According to the feminist newsletter Les Glorieuses, women in France began working for free at 9:22 AM on Wednesday, November 3, and will do so until the end of the year, because of wage inequalities between men and women. The data from Eurostat, the European Statistics Office, reveals that the wage gap has become more pronounced in recent years. As Télérama magazine explains, “In 2018, the date of this symbolic halt to paying women was November 6. In 2019, it was November 5, and last year it was November 4. This year, it has moved up to November 3.” While there are several calculation methods, not all of which return the exact same result, there is no doubt that wage inequality persists in France.
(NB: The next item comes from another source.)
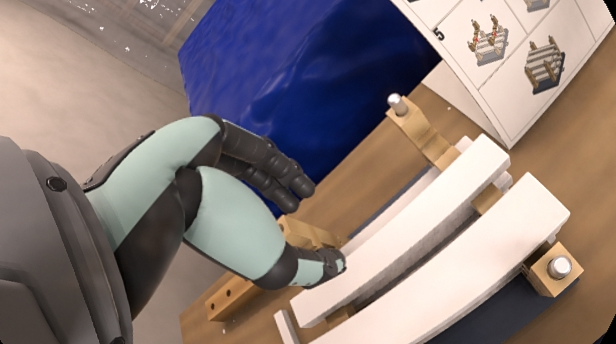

Several factors explain the gap. The most obvious one is wage inequality for men and women in the same position at the same company. In France, the gap is 5 to 7 percent. In addition, women tend to have less access to positions of responsibility, which are better paid. But women also tend to work fewer hours, on average: according to Les Glorieuses, “Wage inequalities between women and men for the same amount of work are low at the beginning of working life, but they tend to increase throughout the professional career, especially after the arrival of the first child. Mothers bear a greater domestic burden than fathers, and so extended periods not working and reduced hours create an initial and ongoing gap in professional development.”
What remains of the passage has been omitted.